Results. The SDSS DA WD sample is incomplete and suffers seriously from selection effects. After corrections for the selection effects, only 531 WDs remain. From this final sample we derive the most up-to-date luminosity function and mass function, in which we find a broad peak of WD masses centered around 0.58 $M_{\odot }$. The DA WD space density is calculated as $8.81\times10^{-5}$ pc-3 and the formation rate is $2.579\times 10^{-13}$ pc-3 yr-1.
Conclusions. The statistical properties of the SDSS DA WD sample are generally in good agreement with previous observational and theoretical studies, and provide us information on the formation and evolution of WDs. However, a larger and more complete all-sky WD sample is still needed to explain some subtle disagreements and unresolved issues.

Key words: stars: fundamental parameters - stars: luminosity function, mass function - stars: statistics - white dwarfs

1 Introduction

Studies of white dwarfs (WDs) have developed substantially in the last century. Chandrasekhar (1933, 1939) first developed a theoretical WD model by applying Fermi-Dirac statistics of electron and predicted a relationship between the mass and radius (M-R relation) of the WD. Hamada & Salpeter (1961) improved the model for the zero-temperature degenerate configuration by incorporating the assumption of various cores (H, He, C, O, Si, Mg, Fe) for different WDs. Wood (1990, 1995) considered more details such as the finite-temperature effect on the radius and the envelope of WDs, and derived theoretical models by calculating the stellar evolution. These models were widely employed in the following decade. Two of the latest model calculations are those of Panei et al. (2000) and Fontaine et al. (2001). On the observational side, thousands of WDs have been detected in large sky surveys, such as those of the Extreme Ultraviolet Explorer (EUVE), the Palomar-Green Surveys (PG), ROSAT All-sky Survey, 2DF QSO Survey and the Sloan Digital Sky Survey (SDSS). Various spectral and photometric parameters of these WDs have been obtained. McCook & Sion (1999) published a catalog including 2245 spectroscopically identified WDs. The SDSS Data Release 1 (DR1) included 2551 identified WDs (Kleinman et al. 2004), of which only a few WDs were already in the catalog of McCook & Sion (1999). The Hipparcos data (Schmidt 1996; Provencal et al. 1998) provided a reliable source of the proper motions and parallaxes of a few WDs. The orbital parameters of WDs in visual binaries (e.g. radial velocities of WDs in common proper motion (CPM) systems) can also be obtained from observations (see e.g. Thorstensen et al. 1978; Vennes et al. 1999; Wegner & Reid 1987; Wegner et al. 1989).

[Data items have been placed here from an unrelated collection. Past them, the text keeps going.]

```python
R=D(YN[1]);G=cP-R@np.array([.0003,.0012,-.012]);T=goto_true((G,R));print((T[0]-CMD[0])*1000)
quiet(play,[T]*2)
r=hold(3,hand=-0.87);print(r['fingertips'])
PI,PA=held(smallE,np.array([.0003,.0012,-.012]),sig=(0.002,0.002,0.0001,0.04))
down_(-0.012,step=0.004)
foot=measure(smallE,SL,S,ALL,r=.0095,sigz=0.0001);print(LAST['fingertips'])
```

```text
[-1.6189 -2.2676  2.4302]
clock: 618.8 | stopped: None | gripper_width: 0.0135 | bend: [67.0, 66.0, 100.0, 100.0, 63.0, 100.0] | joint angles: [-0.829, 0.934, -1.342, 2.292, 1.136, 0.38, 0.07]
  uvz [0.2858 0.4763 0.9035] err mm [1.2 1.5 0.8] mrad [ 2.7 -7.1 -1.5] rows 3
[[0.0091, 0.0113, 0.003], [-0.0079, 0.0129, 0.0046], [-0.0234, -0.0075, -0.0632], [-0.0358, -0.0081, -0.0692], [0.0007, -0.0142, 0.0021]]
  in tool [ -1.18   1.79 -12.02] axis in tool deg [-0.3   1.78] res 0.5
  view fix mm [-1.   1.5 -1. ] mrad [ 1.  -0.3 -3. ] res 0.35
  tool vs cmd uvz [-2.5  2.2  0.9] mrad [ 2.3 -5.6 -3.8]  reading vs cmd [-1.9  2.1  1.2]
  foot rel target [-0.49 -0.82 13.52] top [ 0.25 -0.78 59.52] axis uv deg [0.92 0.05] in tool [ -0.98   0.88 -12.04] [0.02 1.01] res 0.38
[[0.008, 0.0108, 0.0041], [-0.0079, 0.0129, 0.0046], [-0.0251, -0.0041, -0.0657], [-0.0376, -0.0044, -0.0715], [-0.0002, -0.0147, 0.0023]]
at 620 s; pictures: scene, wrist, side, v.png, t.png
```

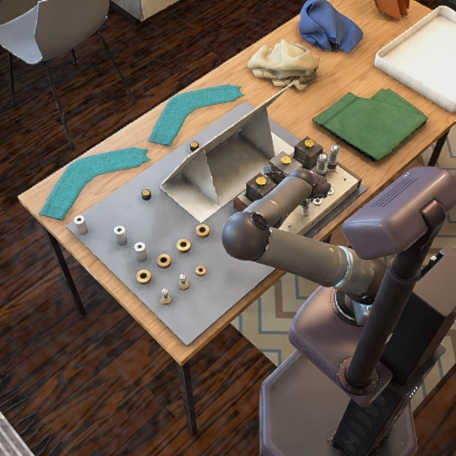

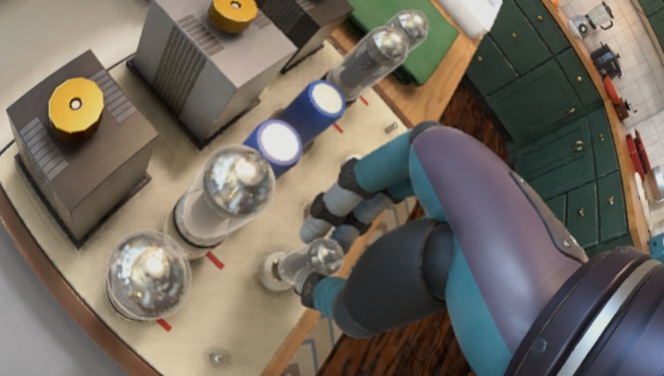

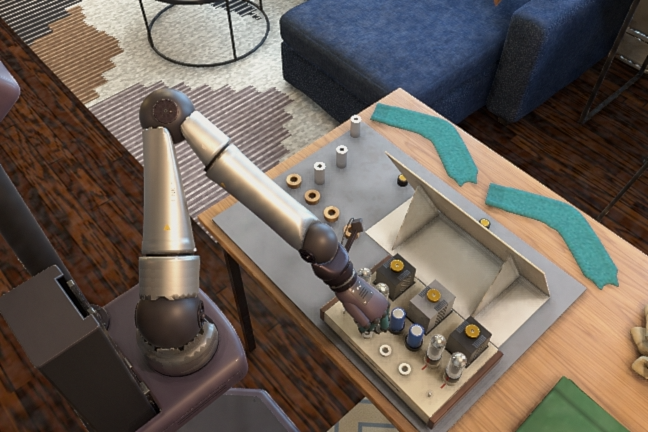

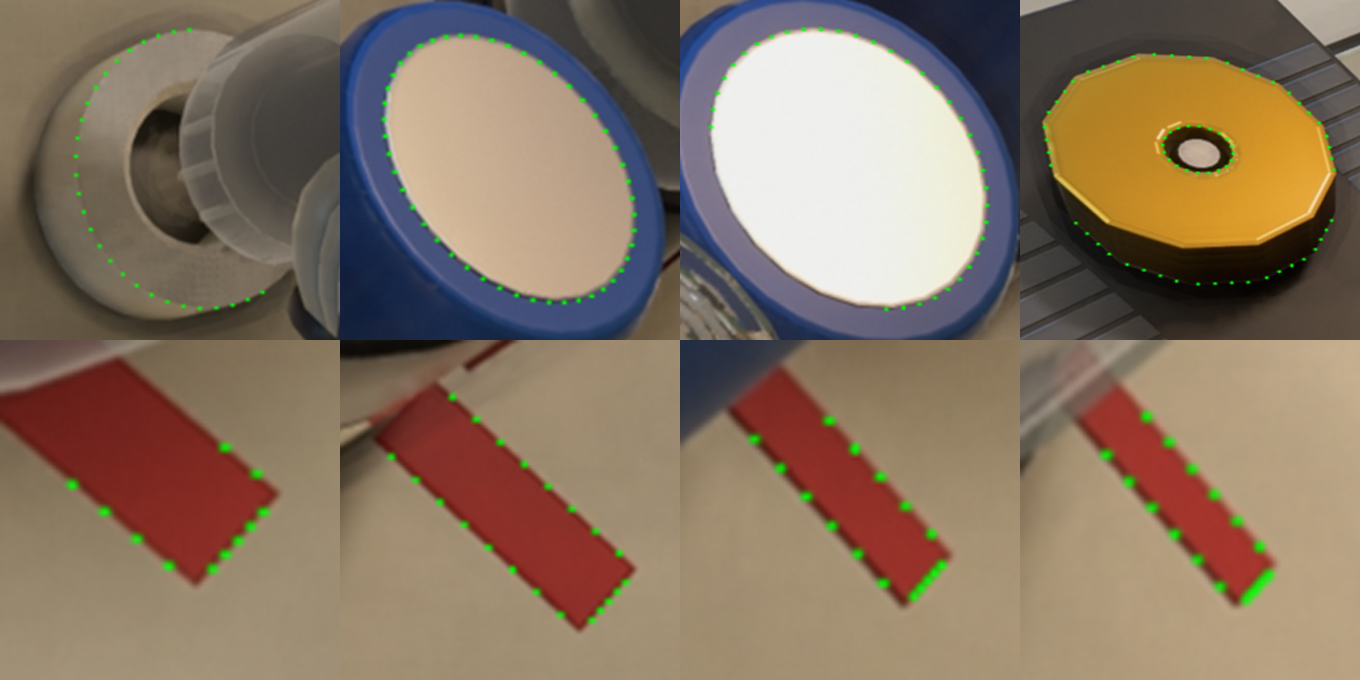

The effective temperature $T_{\rm eff}$ and surface gravity $\log~g$ can be derived from fitting the Balmer line profiles of WDs. Detailed discussions about the fitting techniques can be found in Bergeron et al. (1992, hereafter BSL) and references therein. $T_{\rm eff}$ can also be derived from the photometric colors by using an atmosphere model. To test the theoretical M-R relation, we need to estimate the mass and radius of WDs by directly measuring the flux, distance and the gravitational redshift of them. The distance of a nearby WD can be obtained directly from the measured parallax. The gravitational redshifts of some WDs in the CPM systems have been measured (see Wegner & Reid 1987; Wegner et al. 1989). However, these direct measurements can be done only for a few WDs.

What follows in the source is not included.